Use of AI surveillance is growing around the world
When you think of nations using artificial intelligence (AI) -enhanced surveillance technologies, China probably comes to mind: the place where facial recognition is used to ration toilet paper, to name and shame jaywalkers, and to outfit police with glasses to help them find suspects.
It’s not just China, of course. According to a report from the Carnegie Endowment for International Peace, the use of AI surveillance technologies is spreading faster, to a wider range of countries, than experts have commonly understood.
The report found that at least 75 out of 176 countries globally are actively using AI technologies for surveillance purposes, including smart city/safe city platforms, now in use by 56 countries; facial recognition systems, being used by 64 countries; and smart policing, now used by law enforcement in 52 countries.
The report’s author, Steven Feldstein, told AP that he was surprised by how many democratic governments in Europe and elsewhere – just over half – are installing AI surveillance such as facial recognition, automated border controls and algorithmic tools to predict when crimes might occur:
I thought it would be most centered in the Gulf States or countries in China’s orbit.
The report didn’t differentiate between lawful uses of AI surveillance, those that violate human rights, or those that fall into what Feldstein called the “murky middle ground.”

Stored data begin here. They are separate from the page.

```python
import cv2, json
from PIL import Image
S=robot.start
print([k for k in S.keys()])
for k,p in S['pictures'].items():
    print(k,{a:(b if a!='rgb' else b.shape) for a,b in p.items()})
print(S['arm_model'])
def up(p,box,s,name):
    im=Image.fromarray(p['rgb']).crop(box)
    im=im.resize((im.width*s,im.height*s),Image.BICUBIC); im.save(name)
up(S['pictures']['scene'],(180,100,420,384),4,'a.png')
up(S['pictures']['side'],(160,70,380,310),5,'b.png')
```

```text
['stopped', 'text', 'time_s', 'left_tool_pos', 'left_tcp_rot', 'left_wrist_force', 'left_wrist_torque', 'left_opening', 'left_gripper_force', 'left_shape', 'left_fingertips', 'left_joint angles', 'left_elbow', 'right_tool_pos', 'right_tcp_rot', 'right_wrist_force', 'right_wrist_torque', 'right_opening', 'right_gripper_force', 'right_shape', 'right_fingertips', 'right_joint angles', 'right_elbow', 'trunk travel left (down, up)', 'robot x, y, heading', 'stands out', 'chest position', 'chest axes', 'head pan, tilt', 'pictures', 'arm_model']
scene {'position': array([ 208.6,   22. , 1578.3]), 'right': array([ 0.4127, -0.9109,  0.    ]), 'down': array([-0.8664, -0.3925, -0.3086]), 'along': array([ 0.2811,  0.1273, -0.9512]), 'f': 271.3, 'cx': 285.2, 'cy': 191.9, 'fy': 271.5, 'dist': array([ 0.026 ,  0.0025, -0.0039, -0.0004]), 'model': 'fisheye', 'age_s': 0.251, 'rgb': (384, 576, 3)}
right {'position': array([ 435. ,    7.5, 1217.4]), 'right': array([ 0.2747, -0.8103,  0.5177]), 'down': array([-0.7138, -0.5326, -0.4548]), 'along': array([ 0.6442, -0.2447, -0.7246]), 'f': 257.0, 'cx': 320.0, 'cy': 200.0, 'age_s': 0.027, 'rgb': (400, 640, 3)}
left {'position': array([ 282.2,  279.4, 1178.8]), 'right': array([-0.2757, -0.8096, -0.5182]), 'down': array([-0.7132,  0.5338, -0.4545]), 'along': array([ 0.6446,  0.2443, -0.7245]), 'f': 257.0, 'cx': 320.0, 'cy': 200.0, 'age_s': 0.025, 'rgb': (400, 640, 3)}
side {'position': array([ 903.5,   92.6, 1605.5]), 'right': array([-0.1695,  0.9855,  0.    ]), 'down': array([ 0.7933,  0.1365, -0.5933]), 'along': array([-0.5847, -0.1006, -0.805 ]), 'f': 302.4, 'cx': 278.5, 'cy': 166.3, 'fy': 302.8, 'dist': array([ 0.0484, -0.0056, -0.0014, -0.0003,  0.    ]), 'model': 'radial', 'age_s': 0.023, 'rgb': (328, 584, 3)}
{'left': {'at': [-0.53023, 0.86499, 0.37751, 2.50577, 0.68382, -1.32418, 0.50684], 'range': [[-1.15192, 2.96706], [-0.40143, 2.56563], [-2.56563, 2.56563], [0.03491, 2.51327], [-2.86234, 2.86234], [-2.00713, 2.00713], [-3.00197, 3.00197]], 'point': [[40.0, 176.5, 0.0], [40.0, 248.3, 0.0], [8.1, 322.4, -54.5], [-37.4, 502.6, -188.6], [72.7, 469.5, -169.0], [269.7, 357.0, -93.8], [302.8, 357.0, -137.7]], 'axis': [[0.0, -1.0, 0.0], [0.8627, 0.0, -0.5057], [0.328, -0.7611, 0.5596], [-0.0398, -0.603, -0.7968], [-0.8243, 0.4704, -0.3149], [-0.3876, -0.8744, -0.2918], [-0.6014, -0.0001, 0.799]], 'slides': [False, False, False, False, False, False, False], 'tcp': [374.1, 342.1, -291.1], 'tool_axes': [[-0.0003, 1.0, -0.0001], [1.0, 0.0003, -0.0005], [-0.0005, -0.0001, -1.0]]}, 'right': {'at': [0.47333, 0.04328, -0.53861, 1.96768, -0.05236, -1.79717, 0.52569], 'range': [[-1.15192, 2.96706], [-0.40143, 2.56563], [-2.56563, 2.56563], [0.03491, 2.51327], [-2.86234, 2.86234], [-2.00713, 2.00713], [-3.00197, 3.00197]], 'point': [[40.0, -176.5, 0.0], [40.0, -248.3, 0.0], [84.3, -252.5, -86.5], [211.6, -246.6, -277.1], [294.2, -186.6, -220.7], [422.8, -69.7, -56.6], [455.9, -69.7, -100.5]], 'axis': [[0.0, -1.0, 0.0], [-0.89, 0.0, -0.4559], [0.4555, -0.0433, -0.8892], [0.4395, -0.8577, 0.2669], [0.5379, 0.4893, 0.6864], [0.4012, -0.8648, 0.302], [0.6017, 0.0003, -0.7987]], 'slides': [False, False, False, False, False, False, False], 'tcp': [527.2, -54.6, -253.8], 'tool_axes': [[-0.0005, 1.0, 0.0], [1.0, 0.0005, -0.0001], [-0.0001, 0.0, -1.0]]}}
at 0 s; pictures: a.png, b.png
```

Smart city technologies are an example of how murky things can get. In Quayside, the smart city that’s developing on Toronto’s eastern waterfront, good intentions come in the form of sensors meant to serve the public, in that they’re meant to “disrupt everything,” from traffic congestion, healthcare, housing, zoning regulations, to greenhouse-gas emissions and more. But Quayside is also referred to as a privacy dystopia in the making.
The purpose of the research is to show how new surveillance technologies such as these are transforming the way that governments are monitoring and tracking us. It tackles these questions…
- Which countries are adopting AI surveillance technology?
- What specific types of AI surveillance are governments deploying?
- Which countries and companies are supplying this technology?
The Carnegie Endowment for International Peace presents the answers in the first-ever compilation of such data, which it’s calling the AI Global Surveillance (AIGS) index: a “country-by-country snapshot of AI tech surveillance”, mostly concerned with data pulled in from 2017 to 2019. Here’s the full index.
Some highlights:
China doesn’t just use a lot of AI surveillance. It’s also a big exporter of the technologies. The research found that Chinese companies – particularly Huawei, Hikvision, Dahua, and ZTE – supply AI surveillance technology to 63 countries. Huawei alone is responsible for providing AI surveillance technology to at least 50 countries worldwide. “No other company comes close,” the report says. The next largest non-Chinese supplier is Japan’s NEC, which supplies AI surveillance tech to 14 countries.
Chinese vendors often sweeten their product pitches with offers of soft loans to encourage governments to buy. That works particularly well in countries with underdeveloped technology infrastructures, including Kenya, Laos, Mongolia, Uganda, and Uzbekistan, which likely wouldn’t be able to get the technology otherwise. From the report:
This raises troubling questions about the extent to which the Chinese government is subsidizing the purchase of advanced repressive technology.
US companies are also active in worldwide exports. 32 countries are getting their AI surveillance technologies from the US. The most significant exporters are IBM, selling to 11 countries; Palantir, selling to 9; and Cisco, selling to 6.
Other companies based in liberal democracies are proliferating the technologies. France, Germany, Israel, and Japan aren’t “taking adequate steps to monitor and control the spread of sophisticated technologies linked to a range of violations,” the report found.